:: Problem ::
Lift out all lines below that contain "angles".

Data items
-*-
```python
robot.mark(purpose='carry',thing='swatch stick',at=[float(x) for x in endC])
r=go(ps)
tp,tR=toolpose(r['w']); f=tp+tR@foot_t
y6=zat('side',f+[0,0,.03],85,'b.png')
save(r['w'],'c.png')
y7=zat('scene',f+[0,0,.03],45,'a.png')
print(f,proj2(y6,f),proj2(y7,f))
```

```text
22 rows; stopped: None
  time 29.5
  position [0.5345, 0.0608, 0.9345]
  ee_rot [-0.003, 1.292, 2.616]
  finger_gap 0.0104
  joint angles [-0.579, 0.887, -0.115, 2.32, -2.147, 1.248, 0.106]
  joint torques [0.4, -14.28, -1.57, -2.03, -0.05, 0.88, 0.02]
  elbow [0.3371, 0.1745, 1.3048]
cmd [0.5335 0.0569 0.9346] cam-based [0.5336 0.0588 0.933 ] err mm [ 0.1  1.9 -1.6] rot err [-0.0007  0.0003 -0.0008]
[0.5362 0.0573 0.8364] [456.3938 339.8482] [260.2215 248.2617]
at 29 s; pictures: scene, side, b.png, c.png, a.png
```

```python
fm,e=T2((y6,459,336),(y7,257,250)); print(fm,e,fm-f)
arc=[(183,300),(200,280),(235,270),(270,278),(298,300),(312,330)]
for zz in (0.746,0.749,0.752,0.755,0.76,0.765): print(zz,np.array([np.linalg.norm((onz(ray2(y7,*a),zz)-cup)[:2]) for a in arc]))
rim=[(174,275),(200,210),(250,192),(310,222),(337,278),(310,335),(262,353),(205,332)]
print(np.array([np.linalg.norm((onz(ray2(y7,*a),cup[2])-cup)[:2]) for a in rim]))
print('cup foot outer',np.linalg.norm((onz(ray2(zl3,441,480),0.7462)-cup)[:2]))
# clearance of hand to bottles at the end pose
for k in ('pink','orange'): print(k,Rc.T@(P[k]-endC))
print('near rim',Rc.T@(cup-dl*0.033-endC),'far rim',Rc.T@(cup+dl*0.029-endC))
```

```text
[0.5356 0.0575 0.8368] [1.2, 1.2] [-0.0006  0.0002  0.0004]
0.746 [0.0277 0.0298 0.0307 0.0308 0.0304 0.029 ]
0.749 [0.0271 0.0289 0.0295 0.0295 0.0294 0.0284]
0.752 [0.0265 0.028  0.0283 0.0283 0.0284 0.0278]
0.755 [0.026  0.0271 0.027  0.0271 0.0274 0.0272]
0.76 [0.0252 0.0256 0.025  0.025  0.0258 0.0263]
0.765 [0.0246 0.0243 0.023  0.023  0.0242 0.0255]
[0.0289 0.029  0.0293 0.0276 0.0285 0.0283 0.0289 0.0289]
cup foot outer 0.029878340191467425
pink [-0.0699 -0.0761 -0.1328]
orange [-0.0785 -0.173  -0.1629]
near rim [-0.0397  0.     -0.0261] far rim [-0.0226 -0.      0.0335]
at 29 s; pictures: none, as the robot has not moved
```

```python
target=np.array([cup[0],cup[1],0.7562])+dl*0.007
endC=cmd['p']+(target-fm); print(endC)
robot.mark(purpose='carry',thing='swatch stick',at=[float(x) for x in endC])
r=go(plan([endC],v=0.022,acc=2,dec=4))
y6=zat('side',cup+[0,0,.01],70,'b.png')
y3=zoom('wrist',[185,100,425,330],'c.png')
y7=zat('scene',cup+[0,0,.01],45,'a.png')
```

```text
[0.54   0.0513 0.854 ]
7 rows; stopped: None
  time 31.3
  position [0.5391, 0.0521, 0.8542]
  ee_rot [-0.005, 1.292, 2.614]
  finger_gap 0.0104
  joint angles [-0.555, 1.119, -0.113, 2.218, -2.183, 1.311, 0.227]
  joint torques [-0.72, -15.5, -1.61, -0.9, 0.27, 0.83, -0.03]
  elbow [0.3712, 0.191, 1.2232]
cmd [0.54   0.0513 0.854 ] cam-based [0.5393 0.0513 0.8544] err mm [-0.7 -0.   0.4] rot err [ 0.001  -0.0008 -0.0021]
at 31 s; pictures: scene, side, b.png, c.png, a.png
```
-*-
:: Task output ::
  joint angles [-0.579, 0.887, -0.115, 2.32, -2.147, 1.248, 0.106]
  joint angles [-0.555, 1.119, -0.113, 2.218, -2.183, 1.311, 0.227]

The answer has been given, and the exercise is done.